Dans ce podcast, nous faisons connaissance avec Hélène, son parcours personnel et professionnel, son évolution sur les questions environnementales. Elle évoque ses désillusions progressives, son rejet de la culture dominante, et ses tentatives pour résister. Quel regard sur la violence du système, des institutions, de l’économie et comment en parler avec les autres dans un parcours de prise de conscience ? La philosophie du zéro déchet est-elle un échappatoire qui mène au retrait dans une impasse ? Ou bien est-ce une entrée possible pour commencer à critiquer la société à l’origine du déchet, une déconstruction qui mène jusqu’à la lutte ? Quelles mises en garde pour ne pas se perdre dans la recherche absolue de pureté militante ?
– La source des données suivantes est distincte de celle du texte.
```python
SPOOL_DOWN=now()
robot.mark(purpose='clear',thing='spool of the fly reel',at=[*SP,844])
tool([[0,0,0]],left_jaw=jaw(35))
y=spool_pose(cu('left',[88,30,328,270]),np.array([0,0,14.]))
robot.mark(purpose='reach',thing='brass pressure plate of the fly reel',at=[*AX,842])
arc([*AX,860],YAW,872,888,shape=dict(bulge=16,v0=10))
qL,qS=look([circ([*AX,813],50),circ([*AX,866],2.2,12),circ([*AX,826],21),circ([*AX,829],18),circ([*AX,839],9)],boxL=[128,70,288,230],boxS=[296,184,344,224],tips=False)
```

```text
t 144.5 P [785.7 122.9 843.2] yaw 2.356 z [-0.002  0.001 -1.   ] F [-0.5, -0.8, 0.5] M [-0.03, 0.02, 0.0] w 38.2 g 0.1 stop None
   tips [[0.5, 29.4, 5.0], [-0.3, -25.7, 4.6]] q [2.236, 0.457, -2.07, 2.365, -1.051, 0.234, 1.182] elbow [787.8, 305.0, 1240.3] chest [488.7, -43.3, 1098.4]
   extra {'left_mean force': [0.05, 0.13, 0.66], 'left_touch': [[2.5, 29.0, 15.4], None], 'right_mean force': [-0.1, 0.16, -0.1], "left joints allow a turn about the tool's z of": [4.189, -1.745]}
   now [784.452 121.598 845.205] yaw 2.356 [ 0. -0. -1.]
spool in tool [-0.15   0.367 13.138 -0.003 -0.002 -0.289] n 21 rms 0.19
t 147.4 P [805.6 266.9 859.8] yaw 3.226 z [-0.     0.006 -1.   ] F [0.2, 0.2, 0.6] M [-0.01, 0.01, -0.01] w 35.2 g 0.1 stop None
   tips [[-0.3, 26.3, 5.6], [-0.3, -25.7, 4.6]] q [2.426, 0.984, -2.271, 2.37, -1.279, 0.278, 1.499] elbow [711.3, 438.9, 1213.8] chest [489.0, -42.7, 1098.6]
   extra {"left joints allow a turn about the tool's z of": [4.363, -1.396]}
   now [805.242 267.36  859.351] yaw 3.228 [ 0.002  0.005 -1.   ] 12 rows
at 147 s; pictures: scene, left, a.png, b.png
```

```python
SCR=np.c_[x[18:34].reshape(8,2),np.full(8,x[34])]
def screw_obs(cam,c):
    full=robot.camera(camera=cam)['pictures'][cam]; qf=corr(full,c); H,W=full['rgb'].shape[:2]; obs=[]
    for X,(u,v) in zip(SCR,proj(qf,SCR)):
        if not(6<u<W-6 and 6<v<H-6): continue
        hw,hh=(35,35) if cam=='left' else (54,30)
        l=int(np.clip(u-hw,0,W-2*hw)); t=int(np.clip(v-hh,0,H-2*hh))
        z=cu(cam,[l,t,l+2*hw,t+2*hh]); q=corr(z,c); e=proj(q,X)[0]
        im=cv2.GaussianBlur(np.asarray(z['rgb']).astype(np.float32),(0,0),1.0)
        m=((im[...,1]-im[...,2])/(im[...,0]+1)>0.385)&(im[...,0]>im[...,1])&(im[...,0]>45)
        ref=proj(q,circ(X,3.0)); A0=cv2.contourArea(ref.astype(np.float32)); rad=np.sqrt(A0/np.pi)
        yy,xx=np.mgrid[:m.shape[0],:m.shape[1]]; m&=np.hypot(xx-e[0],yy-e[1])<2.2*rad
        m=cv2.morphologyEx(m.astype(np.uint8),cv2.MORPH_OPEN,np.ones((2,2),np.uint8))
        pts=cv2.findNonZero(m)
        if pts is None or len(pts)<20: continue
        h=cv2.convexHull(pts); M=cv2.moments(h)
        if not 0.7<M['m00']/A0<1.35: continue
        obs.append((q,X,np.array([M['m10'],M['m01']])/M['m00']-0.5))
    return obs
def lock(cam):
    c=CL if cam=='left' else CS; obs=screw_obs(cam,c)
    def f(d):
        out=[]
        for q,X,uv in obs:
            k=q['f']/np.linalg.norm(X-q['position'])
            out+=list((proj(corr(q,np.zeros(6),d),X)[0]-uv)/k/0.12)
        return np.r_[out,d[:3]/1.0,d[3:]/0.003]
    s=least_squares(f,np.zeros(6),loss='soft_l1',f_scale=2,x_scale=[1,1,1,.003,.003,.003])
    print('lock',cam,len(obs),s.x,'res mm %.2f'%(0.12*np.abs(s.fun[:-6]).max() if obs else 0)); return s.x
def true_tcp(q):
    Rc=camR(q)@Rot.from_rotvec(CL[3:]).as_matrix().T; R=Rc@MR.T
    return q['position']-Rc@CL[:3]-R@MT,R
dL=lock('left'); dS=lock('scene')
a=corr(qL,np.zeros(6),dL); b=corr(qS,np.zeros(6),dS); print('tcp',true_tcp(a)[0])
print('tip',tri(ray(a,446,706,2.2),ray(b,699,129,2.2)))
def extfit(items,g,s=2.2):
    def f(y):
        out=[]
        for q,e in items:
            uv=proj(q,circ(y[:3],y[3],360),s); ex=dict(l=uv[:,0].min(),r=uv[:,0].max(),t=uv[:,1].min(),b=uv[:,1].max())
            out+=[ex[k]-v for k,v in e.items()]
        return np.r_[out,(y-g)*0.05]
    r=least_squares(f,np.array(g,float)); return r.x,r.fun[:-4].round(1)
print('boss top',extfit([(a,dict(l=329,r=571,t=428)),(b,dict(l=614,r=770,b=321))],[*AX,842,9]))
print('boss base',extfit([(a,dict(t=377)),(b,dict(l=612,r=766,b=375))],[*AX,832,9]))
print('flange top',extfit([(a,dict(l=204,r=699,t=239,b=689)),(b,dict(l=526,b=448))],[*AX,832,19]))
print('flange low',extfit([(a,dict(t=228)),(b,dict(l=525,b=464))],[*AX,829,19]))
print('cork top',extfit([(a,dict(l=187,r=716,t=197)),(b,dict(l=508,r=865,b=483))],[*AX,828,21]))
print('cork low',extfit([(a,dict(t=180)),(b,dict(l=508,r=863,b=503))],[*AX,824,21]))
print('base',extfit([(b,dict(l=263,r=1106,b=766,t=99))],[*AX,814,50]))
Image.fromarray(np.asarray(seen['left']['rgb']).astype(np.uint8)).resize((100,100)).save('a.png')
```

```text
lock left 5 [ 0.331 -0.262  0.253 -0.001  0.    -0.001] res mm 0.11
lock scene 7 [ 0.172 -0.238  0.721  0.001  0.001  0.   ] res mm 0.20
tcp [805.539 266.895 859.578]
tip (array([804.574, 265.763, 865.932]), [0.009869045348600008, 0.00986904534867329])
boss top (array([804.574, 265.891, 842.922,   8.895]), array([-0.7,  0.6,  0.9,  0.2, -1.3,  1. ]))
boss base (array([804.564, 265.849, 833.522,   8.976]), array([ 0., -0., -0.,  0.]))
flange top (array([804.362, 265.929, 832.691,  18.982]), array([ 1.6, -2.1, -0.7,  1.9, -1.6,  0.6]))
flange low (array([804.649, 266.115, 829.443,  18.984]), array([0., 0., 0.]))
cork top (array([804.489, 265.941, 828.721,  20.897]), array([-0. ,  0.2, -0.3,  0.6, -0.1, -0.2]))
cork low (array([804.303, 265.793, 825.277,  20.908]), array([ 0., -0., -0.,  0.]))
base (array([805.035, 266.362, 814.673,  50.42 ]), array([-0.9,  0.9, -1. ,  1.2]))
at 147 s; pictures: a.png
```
NB : Petite correction. Edeni n’est ni un label zéro déchet, ni un cabinet de conseil. C’est un collectif qui crée « des formations pour comprendre les nécessités de changer de paradigme », et étudie les liens entre thèmes très variés (finance, herboristerie, écoféminisme, zététique…) dont le zero waste comme porte d’entrée. 

 

 

 

 

1 Comment
  • Gaëtan J
    Posted at 16:36h, 19 mars Répondre

    Merci beaucoup pour ce potcast, je découvre Hélène avec un grand bonheur.
    Je partage pleinement sa vision : la somme des petits gestes ne feront pas la rupture dont on a besoin, mais ils sont un point d’entré très intéressants (indispensable ?) pour faire évoluer les visions et rendre la nécessaire radicalité audible.
    Nous avons le besoin urgent de lutter, mais aussi de soldats. Et on ne devient pas soldat engagé d’un claquement de doigt.
    Ça me fait penser à l’ami Rob Hopkins qui a fait grossir le rang des acteurs des villes en transition en commençant par l’approche de la bonne bière locale. 🙂

    Continuez !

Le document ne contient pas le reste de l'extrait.